ええー、今さらー。さっきまで俺のちんこでアンアンあえいでたくせに。俺と有川に輪姦されて中イキしまくってたくせに。
ていうか、俺の尻には二代目の井田型ディルドを挿れてたから、間接的には井田だって参加してた。アホみたいな理屈だけど、これ井田には絶対通じるよねって思ったら思わず笑ってしまう。
「七瀬はいいんですー。つか、浮気も何も、別に俺ら付き合ってないからね?」
「あー、はいはい。そうでしたそうでした」
七瀬は当然のように有川に部屋着を着せてもらいながら、いいかげんな相づちを打った。
俺は勝手知ったるキッチンで適当に選んだ紅茶を入れて、でかいL字型ソファの端っこでくつろいでいる。カフェインが苦手な七瀬のために、有川が取りそろえたデカフェの茶葉は、その時の気分でより取り見取りだ。
暇で他にやることもない連休も後半に入って、一人でこいつらの部屋に遊びに来た俺は、久しぶりに井田抜きで七瀬とHした。

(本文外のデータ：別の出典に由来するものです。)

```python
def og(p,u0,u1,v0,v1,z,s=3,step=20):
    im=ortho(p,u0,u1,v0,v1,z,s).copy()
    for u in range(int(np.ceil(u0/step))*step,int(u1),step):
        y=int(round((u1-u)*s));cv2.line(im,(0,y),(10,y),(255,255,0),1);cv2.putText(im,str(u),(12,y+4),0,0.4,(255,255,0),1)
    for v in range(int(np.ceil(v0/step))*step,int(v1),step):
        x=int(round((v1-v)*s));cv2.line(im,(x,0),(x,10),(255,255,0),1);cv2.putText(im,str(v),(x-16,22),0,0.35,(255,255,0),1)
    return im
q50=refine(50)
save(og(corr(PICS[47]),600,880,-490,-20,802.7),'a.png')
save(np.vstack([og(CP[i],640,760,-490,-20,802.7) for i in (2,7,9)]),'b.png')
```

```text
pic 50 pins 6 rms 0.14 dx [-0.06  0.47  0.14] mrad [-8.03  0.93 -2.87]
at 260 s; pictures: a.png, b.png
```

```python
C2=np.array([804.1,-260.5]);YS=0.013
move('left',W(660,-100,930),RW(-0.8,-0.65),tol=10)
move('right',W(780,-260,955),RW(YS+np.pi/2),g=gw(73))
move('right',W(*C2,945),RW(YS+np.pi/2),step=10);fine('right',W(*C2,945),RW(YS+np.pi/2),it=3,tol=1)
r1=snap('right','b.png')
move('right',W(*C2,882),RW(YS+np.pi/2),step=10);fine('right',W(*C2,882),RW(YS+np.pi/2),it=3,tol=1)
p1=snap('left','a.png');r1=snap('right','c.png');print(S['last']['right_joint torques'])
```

だって、ここに来ること以外に思い付かなかったんだから仕方ないよね。プライベートでも連絡を取り合う程度に仲のいい同期はいても、まあ、休みの日にまで会いたいとは思わないし。
一人遊びにはもう飽きた。
連休の前半には、普段は行かない映画館や美術館にも行ってみたけど、見た後に話す相手がいないのはつまらなかった。話題のお店でごはんを食べたって、なんだか一人じゃ味気なくてただの栄養補給みたいな感じだし。バッティングセンターやジムなんかの身体動かす系は、向いてないというか二度目はもういいかな、って感じだったし。服はショップ店員より井田に相談して買いたいし、むしろ、買わなくても一緒に試着して回りたい。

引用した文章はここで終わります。